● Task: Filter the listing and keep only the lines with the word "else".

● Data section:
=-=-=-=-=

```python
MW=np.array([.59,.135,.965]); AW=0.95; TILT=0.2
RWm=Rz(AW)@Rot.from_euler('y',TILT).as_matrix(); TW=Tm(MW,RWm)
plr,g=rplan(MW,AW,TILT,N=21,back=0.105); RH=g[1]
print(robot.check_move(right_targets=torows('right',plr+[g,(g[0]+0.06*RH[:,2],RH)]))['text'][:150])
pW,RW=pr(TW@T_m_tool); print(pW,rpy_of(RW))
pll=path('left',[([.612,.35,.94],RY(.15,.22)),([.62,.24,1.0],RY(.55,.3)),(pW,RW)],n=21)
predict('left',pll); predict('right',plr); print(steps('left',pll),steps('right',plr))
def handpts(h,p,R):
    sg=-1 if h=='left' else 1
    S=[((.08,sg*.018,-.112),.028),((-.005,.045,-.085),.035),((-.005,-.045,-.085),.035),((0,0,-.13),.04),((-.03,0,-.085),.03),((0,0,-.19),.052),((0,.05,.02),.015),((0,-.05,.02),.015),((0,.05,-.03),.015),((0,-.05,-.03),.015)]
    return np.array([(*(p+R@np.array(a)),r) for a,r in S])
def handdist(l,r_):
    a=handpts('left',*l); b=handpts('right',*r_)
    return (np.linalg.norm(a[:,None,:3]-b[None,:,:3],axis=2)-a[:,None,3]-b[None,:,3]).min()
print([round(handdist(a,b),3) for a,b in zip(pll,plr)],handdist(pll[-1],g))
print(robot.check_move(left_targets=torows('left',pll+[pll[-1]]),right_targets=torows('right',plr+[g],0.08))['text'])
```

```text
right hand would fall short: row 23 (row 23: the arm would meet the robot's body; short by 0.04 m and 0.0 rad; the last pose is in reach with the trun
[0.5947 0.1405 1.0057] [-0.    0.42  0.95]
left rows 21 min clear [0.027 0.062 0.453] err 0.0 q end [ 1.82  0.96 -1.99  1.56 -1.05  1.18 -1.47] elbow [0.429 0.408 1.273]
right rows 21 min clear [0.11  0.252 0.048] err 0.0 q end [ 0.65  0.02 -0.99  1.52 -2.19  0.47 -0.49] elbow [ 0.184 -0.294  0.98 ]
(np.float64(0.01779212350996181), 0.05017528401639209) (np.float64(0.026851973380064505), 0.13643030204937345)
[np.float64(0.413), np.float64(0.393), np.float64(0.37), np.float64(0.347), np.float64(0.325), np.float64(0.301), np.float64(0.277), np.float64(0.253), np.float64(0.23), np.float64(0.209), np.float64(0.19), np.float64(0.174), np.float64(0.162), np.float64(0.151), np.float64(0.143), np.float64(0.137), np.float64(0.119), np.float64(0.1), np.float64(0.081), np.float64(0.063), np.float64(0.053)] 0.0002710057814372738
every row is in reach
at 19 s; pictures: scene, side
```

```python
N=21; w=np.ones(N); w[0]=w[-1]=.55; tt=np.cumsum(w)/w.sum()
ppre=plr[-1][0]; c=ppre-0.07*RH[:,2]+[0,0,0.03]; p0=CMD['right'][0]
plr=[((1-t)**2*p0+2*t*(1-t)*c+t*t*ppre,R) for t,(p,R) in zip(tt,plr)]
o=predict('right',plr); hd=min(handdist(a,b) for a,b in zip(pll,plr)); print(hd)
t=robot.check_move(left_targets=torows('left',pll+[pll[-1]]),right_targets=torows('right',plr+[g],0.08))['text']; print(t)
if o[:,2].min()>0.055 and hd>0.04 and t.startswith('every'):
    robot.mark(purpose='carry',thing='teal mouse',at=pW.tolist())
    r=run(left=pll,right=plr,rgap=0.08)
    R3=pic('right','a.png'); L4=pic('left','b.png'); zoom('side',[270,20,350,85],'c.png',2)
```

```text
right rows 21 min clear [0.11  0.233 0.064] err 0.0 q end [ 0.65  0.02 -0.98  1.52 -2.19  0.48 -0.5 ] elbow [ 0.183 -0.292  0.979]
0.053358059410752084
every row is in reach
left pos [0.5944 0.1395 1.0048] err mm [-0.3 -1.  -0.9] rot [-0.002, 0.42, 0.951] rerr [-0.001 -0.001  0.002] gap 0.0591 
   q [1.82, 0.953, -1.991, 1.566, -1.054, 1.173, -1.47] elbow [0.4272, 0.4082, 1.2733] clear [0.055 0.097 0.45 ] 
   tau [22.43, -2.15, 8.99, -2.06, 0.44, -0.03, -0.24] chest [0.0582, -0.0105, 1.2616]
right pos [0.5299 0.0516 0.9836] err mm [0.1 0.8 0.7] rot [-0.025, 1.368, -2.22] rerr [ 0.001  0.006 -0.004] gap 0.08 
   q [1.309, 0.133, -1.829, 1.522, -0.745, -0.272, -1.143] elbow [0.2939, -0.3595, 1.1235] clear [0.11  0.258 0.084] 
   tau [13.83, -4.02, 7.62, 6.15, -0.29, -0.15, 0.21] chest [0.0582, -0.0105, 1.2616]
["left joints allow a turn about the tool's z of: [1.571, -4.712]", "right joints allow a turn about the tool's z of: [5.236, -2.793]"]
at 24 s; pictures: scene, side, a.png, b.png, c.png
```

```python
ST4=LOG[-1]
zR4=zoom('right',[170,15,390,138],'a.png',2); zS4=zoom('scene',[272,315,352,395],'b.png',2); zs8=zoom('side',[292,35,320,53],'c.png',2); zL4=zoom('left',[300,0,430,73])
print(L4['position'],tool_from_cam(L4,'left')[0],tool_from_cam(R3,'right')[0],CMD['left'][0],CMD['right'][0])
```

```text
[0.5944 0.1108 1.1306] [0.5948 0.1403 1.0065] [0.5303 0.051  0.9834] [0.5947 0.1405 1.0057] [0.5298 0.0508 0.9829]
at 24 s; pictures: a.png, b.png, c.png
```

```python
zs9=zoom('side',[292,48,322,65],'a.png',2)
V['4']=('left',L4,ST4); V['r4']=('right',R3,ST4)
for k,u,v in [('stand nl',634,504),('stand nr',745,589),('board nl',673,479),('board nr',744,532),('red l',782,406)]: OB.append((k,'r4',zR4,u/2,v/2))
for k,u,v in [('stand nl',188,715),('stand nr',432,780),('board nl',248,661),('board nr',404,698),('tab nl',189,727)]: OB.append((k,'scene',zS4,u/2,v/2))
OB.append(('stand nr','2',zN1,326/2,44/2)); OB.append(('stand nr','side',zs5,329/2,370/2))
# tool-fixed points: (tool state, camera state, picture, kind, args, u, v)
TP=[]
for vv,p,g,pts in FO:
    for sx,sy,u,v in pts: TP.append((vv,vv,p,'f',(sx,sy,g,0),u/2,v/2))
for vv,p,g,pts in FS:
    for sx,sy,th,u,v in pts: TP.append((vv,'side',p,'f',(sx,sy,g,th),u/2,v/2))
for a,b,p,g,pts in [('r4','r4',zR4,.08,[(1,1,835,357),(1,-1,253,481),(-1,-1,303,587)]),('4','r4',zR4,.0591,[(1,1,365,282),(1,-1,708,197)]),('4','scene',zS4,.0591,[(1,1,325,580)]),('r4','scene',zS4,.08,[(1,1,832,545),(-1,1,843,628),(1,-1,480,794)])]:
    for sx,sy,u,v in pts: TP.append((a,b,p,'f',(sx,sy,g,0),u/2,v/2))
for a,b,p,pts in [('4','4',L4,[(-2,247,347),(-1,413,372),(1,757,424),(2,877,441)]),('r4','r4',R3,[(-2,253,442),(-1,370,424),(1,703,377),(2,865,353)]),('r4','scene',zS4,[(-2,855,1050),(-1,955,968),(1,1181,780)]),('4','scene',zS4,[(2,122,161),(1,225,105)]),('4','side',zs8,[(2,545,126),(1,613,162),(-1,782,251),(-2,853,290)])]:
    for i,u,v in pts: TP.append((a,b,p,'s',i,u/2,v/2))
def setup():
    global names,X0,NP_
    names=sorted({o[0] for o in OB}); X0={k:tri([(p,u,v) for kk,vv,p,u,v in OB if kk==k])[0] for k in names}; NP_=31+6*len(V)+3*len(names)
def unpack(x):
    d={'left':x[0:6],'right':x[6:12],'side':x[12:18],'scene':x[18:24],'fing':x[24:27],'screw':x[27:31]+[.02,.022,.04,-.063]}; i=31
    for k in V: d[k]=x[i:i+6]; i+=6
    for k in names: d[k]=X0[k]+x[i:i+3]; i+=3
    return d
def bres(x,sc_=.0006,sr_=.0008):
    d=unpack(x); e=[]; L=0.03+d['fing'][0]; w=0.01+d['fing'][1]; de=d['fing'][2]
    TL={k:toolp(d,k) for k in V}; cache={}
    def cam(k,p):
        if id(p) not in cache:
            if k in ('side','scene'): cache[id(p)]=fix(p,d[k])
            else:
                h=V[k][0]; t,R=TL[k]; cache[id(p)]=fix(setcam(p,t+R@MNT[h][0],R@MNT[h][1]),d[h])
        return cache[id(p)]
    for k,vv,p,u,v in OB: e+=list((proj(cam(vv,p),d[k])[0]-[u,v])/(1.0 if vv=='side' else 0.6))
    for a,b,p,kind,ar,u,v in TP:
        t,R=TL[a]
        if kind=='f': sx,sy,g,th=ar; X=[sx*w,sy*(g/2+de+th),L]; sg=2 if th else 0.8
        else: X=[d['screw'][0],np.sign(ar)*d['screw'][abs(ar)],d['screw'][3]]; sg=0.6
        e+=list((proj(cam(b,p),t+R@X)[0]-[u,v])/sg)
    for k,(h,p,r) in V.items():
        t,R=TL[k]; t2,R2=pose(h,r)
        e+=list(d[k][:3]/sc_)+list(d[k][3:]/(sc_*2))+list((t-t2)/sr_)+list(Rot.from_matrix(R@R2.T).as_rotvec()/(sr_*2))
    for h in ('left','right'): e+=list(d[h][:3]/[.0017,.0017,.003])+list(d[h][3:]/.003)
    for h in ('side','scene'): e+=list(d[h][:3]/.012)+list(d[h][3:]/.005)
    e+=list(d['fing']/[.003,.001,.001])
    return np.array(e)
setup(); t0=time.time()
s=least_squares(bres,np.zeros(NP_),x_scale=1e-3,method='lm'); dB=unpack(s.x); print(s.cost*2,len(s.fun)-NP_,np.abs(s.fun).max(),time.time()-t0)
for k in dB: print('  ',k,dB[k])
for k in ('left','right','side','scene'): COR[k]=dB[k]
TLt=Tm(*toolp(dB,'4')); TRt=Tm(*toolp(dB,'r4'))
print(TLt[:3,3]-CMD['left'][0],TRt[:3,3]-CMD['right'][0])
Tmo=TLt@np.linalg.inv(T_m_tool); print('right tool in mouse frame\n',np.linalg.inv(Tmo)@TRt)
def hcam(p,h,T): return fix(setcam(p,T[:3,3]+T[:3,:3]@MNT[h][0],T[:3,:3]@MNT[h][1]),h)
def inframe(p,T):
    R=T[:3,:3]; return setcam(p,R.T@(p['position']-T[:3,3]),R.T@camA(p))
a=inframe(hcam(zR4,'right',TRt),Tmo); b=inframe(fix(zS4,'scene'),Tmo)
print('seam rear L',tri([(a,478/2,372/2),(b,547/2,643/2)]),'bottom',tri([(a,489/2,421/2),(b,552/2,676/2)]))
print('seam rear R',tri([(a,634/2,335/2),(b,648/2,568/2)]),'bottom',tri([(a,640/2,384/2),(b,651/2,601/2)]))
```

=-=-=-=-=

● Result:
    sg=-1 if h=='left' else 1
            else:
    for k,vv,p,u,v in OB: e+=list((proj(cam(vv,p),d[k])[0]-[u,v])/(1.0 if vv=='side' else 0.6))
        if kind=='f': sx,sy,g,th=ar; X=[sx*w,sy*(g/2+de+th),L]; sg=2 if th else 0.8
        else: X=[d['screw'][0],np.sign(ar)*d['screw'][abs(ar)],d['screw'][3]]; sg=0.6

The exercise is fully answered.